My almost-eight-year-old daughter and I have been reading the Little House series, by Laura Ingalls Wilder, together. As a child, I loved every one of these books, and it’s so lovely to share them with her, and see how much she’s loving them too. (There are some problematic elements to the series, specifically racism, and some body image issues, and we have used them as an opportunity for discussion).

The other day, my daughter asked me why Laura has to be a schoolteacher rather than just picking her own job. When I explained that the idea of people picking their own jobs, rather than doing what their parents wanted them to do, was a very recent phenomenon, it was somewhat gratifying to see how hard it was for my little girl to get her head around this concept. I felt somewhat proud of the fact that she’d managed to get to nearly eight years of age without encountering the idea that someone might put limits on someone else’s career or life choices. Her natural instinct in favour of freedom and choice was very evident.

Humans all share this instinct for liberty. We all dislike, often strongly dislike, having our choices taken away from us, and this is quite evident to those of us who are pro-choice, or who spend time with and understand pro-choice people. It is a simple fact that parenting massively impinges on our freedom and choices, and the idea that someone might find themselves having their freedom so severely curtailed without having chosen to put themselves in that position can feel like a massive injustice.

I think in the case of abortion though, people who raise arguments based on “choice” are often drawing on two distinct types of freedom. We have blogged about these two different versions of freedom before. One concerns bodily autonomy specifically: the right to not have your body used against your will. The other concerns general autonomy: the many real ways in which parenting restricts your autonomy.

One point I blog about a lot (sorry, I know I’m a broken record) is the difference between personhood and bodily rights arguments, and why it’s important to keep the two debates separate. If someone is raising bodily rights arguments, it’s important to address that point, rather than to respond using personhood arguments. In other words, it’s important to show why bodily autonomy does not override the right to life, rather than to just show why the unborn baby is actually a person. However, I think I’ve missed a trick here. Personhood arguments don’t work if someone is raising bodily autonomy arguments – but they may be very appropriate if you’re talking to someone who is raising general autonomy arguments!

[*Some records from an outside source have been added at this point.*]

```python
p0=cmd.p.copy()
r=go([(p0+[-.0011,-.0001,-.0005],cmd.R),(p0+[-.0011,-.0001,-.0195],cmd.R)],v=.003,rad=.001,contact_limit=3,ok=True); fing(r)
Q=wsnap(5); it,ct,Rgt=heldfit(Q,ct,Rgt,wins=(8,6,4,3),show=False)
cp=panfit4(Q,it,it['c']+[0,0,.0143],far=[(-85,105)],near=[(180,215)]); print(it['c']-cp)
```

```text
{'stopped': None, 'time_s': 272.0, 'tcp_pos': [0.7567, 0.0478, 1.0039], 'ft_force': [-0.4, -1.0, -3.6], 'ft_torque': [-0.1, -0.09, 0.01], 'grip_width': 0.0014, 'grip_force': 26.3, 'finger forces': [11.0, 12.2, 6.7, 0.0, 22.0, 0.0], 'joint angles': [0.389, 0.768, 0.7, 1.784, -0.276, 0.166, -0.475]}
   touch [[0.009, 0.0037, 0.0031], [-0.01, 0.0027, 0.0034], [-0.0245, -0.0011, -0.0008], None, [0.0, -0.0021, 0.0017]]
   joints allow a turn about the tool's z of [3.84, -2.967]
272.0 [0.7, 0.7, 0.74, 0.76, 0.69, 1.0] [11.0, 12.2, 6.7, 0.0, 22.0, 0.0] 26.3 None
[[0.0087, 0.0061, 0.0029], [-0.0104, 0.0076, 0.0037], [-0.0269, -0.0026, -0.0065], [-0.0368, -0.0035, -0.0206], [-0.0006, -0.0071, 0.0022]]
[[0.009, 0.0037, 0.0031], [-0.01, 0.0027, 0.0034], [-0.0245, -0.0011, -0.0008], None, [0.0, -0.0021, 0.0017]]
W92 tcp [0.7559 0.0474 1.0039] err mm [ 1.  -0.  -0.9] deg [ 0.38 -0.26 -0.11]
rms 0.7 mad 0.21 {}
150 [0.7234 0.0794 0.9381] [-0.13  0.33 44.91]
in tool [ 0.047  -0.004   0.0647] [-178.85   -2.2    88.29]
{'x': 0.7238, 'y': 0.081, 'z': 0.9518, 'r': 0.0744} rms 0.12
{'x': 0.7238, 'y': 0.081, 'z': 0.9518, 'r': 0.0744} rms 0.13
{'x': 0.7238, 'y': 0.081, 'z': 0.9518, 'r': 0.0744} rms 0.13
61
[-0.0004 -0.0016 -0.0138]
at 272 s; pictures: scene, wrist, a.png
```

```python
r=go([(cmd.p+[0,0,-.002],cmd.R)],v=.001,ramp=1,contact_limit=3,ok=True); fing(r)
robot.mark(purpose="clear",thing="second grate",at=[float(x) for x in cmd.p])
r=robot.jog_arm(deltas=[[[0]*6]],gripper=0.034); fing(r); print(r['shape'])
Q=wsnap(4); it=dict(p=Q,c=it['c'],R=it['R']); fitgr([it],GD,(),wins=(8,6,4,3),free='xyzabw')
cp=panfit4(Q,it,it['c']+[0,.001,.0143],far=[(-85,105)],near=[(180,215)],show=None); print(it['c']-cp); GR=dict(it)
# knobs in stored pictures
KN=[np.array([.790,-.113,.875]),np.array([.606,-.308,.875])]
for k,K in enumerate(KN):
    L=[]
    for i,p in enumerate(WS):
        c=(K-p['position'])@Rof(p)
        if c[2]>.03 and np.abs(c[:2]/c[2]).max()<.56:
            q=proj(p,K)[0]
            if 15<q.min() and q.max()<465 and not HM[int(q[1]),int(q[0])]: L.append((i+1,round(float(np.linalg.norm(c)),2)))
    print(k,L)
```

One way to think this through is to try Trotting out a Toddler. If someone says that they support abortion because no one should be forced to provide bodily support to someone else against their will, then trotting out a toddler won’t work. You can try saying something like “Would it be OK for someone to just choose not to feed their toddler?”, because the obvious answer is, anyone can provide food for a toddler, and providing food for a toddler does not require the use of your own body. However, if someone says they support abortion because the responsibilities involved in raising a child are just too great, and so many women simply are not in a position to do so, and we should respect their decision and their judgement and not insist they are in a position to raise a child when they are sure that this is not the case, trotting out a toddler can work very well here! We can ask whether the fact that there are parents who genuinely feels that they is not up for the responsibility of raising her toddler, and are quite sure that she is not in a position to do so, is reasonable grounds for infanticide. In this case, the reason someone might want to justify abortion but not infanticide is not based on providing bodily support for the baby or toddler, and is instead based on something else – the most likely candidate being, the person sees that the toddler qualifies as a rights-bearer, but doesn’t think unborn babies do. At this point, you can use something like the Equal Rights Argument to show why you think unborn babies are rights bearers.

I still think it’s important to distinguish between bodily rights arguments and personhood arguments. However, I have come to a new appreciation of the importance of also distinguishing between bodily autonomy arguments and general autonomy arguments. Bodily autonomy arguments require their own set of responses – but general autonomy arguments really collapse down to personhood. If we agree that unborn babies have the same rights as a born toddler, we can agree that restrictions on general autonomy – as opposed to bodily autonomy – can be justified if the purpose is to prevent a rights-bearing human from dying. This is a crucial distinction, and it’s one that we should think through carefully.

So the next time you hear a pro-choice person talk about the importance of “choice”, take some time to figure out which type of choice they’re concerned about – and regardless of which type of “choice” they’re talking about, make sure you validate their concern before you start to make a counterargument. Freedom is important – pro-life people would do well to remember this.